Sandgren ha sorpreso in cinque set Thiem – sotto gli occhi della Mladenovic – dimostrandosi bello solido di testa perché aveva avuto match point nel quarto set… eppure al quinto ha giocato come se l’avesse dimenticato. Mi dicono i colleghi americani di conoscerlo pochissimo. Ma che si sarebbe distinto per prese di posizioni di estrema destra, molto più a destra di Isner e Querrey. Mi dovete scusare ma sono troppo stanco per documentarmi maggiormente sul suo conto. Magari lo farà qualcuno della redazione italiana… mi auguro.

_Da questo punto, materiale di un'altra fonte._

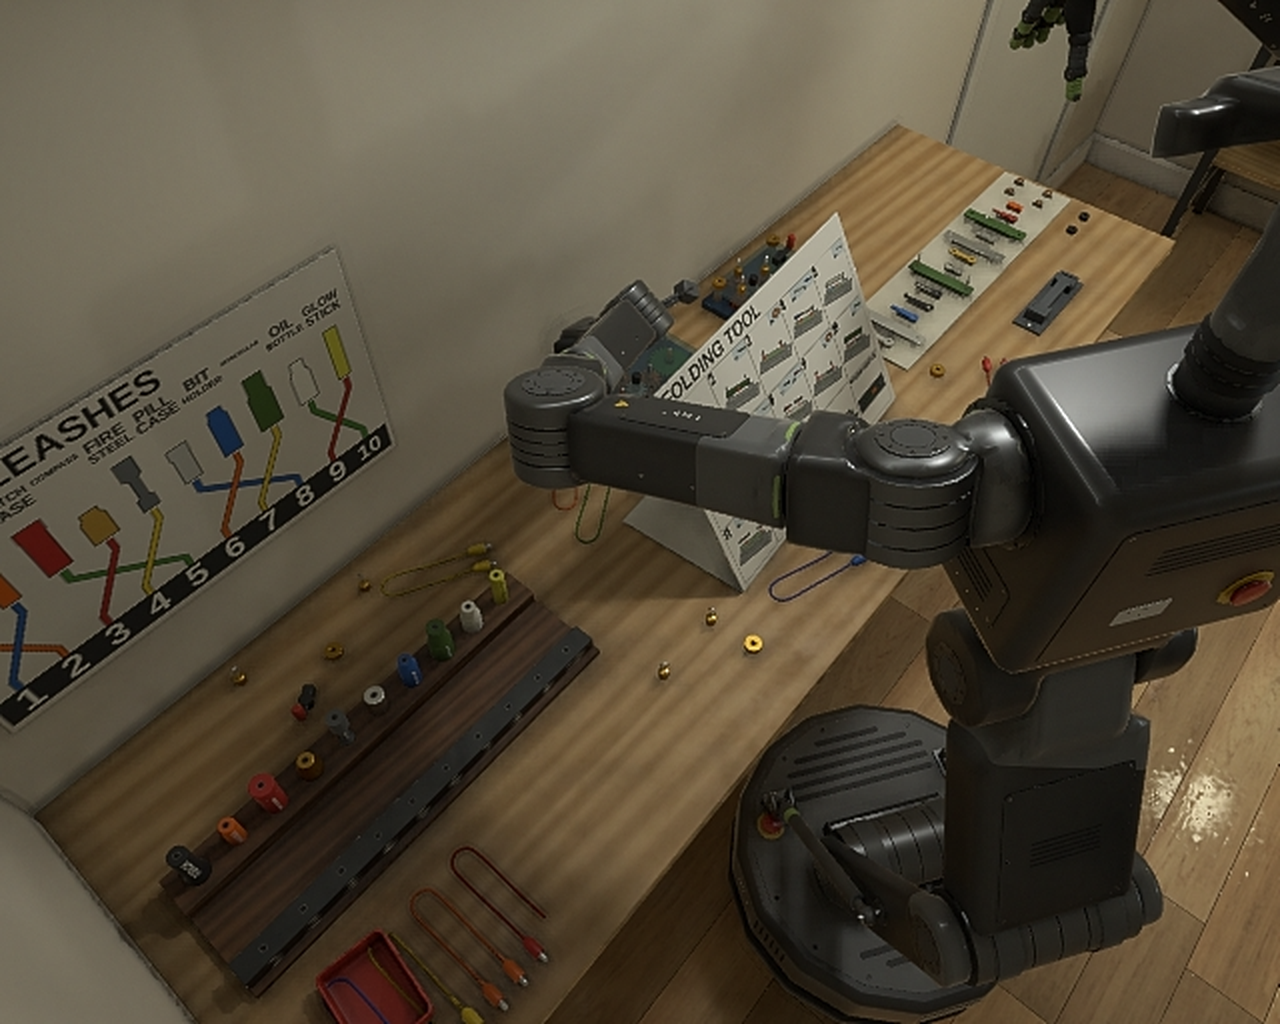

Fra le donne ha rischiato grosso la Kerber con la Hsieh, mentre ha dominato Halep su Osaka. Stanotte mi intriga il match Nadal-Cilic, anche se non è detto che Dimitrov faccia una passeggiata contro Edmund.
Mi chiedo, nel vedere nei quarti dell’Aus Open Chung e Edmund che cosa passi per la testa a Gianluigi Quinzi: nel 2013 lui batté senza perdere un set Edmund in semifinale e Chung in finale. E loro due sono nei quarti. In quel torneo c’erano anche Zverev, Kyrgios, Coric e Kokkinakis. Oggi Quinzi è n.334 del mondo e si starà mordendo le dita. Che peccato. L’ultima volta che Novak aveva perso tre set a zero qui era stato nel 2007. Il ragazzo coreano che aveva vinto il torneo Next Gen a Milano ha detto: “Novak era il mio idolo… ho cercato di copiarlo”. In Oriente quando si tratta di copiare sono dei veri fenomeni.